Wu Ching-yi
Wu Ching-yi, also known as Blanche Wu, (1932) graduated from Ginling College with her B.A. in 1923 and in 1926 joined Ginling’s faculty as a professor in the biology department. In 1932, she was granted a two-year Barbour Scholarship, obtaining her master’s degree in Botany in 1934. Blanche returned to China during the Imperial Japanese army’s invasion of the country. During this time, many colleges and universities moved to west China where it was safer. Blanche, however, decided to remain on the Ginling University campus with Miss Minnie Vautrin and Mrs. Tsen Shui-fang.

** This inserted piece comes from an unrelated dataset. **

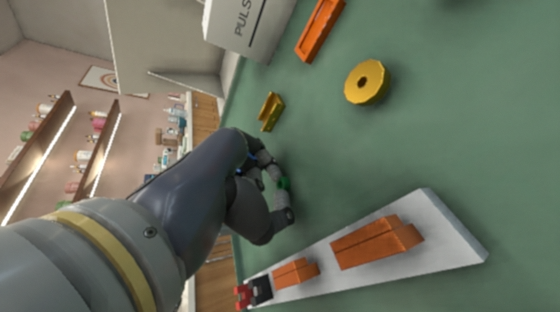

The Japanese army’s takeover of Nanking on December 13, 1937 was followed by six weeks of Japanese soldiers looting, burning, killing, and raping women and girls. Approximately 300,000 Chinese civilians and unarmed combatants were killed in less than two months. During the Rape of Nanking, Blanche and her colleagues turned the Ginling campus into a refugee camp for more than 10,000 women and children. Miss Vautrin patrolled the campus to chase away Japanese soldiers who tried to sneak in, while Blanche distributed supplies to the refugees. In March of 1938, Ginling was still hiding 3,300 refugees who were afraid for their lives. Miss Vautrin began vocational classes for the women and young girls in the refugee camp so they could learn skills. Blanche was actively involved as a biology teacher.

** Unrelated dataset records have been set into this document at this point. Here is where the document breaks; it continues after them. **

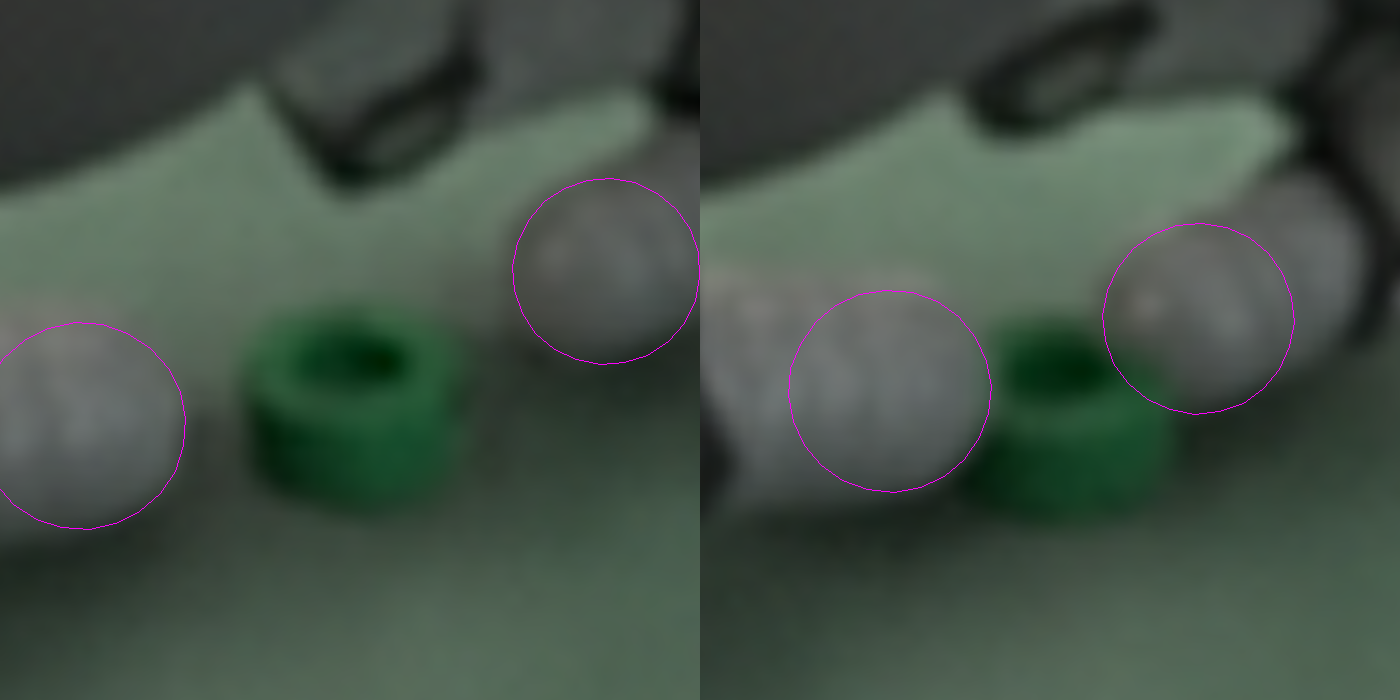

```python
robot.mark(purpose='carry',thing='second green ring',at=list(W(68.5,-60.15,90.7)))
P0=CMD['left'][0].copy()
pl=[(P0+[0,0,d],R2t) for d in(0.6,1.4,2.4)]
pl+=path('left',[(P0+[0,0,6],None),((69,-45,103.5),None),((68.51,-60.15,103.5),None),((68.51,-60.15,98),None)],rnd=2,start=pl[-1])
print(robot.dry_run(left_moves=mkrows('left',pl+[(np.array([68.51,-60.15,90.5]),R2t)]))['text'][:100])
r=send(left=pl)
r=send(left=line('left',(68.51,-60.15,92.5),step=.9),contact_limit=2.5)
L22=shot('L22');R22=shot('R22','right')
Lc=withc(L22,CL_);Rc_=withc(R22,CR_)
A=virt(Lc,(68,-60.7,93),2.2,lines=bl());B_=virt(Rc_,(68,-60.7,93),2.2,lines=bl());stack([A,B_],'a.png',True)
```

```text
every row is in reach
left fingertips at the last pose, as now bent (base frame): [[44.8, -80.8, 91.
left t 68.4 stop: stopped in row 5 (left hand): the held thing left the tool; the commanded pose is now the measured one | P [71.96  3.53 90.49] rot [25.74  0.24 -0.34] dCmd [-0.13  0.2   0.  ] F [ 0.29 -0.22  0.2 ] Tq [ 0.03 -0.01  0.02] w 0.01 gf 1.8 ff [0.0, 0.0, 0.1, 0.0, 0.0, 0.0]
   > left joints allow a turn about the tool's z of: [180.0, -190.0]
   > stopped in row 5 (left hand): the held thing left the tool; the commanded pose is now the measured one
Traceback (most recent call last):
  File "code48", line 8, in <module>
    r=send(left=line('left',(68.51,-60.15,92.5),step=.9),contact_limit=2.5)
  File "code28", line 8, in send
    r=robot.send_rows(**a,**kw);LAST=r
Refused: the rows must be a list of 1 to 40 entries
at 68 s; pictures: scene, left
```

When the Ginling campus was closed in June 1942 after the Pearl Harbor attack, Blanche moved to the University of Nanking campus. With the surrender of Japan in August of 1945, she was the first person to exercise Ginling College’s right to reclaim its property from the Japanese, such as books, furniture, and art. To preserve the school and prepare for the return of refugees from the western region, she and other Ginlingers decided to open Ginling Middle School in the fall of 1945, and she was elected Principal. Blanche took a sabbatical leave to study in the U.S. in 1948. With the communist takeover in 1949, she had to stay in the U.S., where she studied and worked at Oregon State College, the University of Kentucky, Hartford Seminary, and Virginia Polytechnic Institute, until she retired in 1969.